In 1978 the tanker Christos Bitas ran aground off the Haven, spilling a portion of its cargo of oil. In 1984, a serious explosion on a tanker being repaired in the Haven resulted in three fatalities. In 1996, it was the location of the Sea Empress oil spill, initially thought to be one of the most devastating oil tanker disasters the UK has ever seen. In the event, recovery has been surprisingly good, perhaps partly because of the very strong tides. The comparable Torrey Canyon spill in 1968, a ship which had been heading to Milford Haven, affected shores further south around southern Cornwall and northern France, was actually far more damaging.

===Liquefied natural gas===
In light of the dwindling supplies of North Sea gas, Milford Haven has become home to two new LNG terminals which eventually could provide 25% of the UK's gas requirement. Under construction from 2006, South Hook is based on the former Esso refinery facility, while the Dragon LNG terminal is based on a brownfield site of the Gulf oil refinery, now also housing SEMLogistics chemicals. The regasified natural gas is fed through National Grid plc's South Wales Gas Pipeline to the distribution point at Tirley, Gloucestershire. The first vessel, the Q-Flex-class Tembek from Qatar, docked at South Hook on 20 March 2009. The first gas to the Dragon facility was delivered 14 July 2009.
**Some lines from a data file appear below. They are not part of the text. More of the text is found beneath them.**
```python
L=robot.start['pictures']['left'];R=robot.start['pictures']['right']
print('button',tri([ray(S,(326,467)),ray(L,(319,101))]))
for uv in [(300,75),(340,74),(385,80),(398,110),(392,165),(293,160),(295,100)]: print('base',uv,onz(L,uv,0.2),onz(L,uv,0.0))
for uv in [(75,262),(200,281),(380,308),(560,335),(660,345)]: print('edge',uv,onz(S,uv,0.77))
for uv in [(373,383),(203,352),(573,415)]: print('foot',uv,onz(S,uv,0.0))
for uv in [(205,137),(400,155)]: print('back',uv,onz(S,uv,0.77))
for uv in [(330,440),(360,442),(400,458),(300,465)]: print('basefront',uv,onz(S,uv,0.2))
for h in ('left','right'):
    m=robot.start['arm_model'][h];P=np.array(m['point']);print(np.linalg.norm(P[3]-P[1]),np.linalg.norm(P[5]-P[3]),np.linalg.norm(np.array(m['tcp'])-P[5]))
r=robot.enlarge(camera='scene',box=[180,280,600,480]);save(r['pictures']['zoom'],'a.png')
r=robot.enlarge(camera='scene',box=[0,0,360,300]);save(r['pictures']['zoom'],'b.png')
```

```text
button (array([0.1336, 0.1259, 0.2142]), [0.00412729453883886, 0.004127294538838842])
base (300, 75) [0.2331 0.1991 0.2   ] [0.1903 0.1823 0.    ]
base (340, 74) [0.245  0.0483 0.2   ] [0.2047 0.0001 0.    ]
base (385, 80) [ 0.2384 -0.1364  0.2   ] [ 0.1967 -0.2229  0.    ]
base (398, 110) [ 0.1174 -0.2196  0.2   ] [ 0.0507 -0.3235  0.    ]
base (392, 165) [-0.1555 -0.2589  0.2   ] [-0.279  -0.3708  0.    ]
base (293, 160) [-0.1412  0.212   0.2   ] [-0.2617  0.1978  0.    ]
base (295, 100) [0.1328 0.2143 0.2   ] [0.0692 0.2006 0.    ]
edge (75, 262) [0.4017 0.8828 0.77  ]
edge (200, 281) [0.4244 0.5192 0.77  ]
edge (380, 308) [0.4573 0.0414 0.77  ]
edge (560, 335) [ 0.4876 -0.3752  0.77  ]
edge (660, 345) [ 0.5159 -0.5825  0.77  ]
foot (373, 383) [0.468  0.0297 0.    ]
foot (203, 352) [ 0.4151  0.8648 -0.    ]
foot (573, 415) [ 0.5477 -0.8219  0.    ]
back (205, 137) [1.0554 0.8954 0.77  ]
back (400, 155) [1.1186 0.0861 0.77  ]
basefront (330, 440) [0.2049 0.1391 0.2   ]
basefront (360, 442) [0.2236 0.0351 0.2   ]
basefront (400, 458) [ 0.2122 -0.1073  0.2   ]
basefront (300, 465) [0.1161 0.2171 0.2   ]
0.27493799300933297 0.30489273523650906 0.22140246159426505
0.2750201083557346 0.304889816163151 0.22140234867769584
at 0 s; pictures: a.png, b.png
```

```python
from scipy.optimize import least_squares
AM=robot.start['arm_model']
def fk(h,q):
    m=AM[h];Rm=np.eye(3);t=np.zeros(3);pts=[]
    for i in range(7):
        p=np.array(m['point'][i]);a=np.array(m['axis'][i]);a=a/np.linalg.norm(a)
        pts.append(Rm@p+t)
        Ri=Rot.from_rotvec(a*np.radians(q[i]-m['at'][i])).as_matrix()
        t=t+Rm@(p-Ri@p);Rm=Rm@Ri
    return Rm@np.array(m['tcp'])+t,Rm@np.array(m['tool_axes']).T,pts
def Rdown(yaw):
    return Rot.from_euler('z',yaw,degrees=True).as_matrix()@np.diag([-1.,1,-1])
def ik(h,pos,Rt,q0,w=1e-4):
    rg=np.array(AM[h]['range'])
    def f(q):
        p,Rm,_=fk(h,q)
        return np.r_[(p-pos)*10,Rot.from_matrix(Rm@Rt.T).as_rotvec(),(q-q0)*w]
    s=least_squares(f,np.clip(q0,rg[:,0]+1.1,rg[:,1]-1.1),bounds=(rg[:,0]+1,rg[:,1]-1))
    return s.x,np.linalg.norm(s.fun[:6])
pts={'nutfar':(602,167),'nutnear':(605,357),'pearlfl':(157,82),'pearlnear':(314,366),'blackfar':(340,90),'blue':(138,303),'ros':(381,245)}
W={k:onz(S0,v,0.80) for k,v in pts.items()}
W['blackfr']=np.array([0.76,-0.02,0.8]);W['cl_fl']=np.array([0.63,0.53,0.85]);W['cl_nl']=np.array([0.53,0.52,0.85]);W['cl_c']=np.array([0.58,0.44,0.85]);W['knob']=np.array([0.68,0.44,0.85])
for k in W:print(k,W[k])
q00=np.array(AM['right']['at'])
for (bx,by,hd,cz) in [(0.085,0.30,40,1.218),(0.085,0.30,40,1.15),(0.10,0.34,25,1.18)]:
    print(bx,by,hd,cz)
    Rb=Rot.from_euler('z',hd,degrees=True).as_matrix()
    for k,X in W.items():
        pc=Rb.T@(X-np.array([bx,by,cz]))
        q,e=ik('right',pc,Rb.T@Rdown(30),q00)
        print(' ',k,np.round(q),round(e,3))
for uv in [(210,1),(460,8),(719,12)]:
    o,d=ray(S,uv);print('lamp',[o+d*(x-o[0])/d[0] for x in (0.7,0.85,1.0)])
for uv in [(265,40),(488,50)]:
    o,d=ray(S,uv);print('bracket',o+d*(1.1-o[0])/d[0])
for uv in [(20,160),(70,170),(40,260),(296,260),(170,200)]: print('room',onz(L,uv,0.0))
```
===Cruise ship terminal===
The port authority started promoting Pembrokeshire as a cruise destination in 2003 and passenger numbers have steadily increased since then. In July 2008, the first transatlantic liner, the Maasdam arrived in Milford Haven.

==Town==

The town of Milford Haven was founded as a whaling center in the 18th century, and today the town's port is the fourth largest in the United Kingdom in terms of tonnage and plays an important role in the United Kingdom's energy sector with several oil refineries and one of the biggest LNG terminals in the world. Milford Haven is the second largest settlement in Pembrokeshire, with a population of 13,100; though its community boundaries make it the most populous in the county, with 13,096 people. As a community, Milford Haven takes in the town of Milford Haven itself and the villages of Hakin, Hubberston, Liddeston, Steynton and Thornton.

==Power generation==
As a first stage of a wave power plant, there will be some testing at West Dale Bay.

==Contaminants==
Organic and heavy metal chemical pollutants accumulating in variety of species including seaweed mussels, bivalves and worms have been measured in Milford Haven Waterway. This together with information on the sediment concentrations have been assessed in order to aid in the evaluation of the environmental quality of the ria estuary.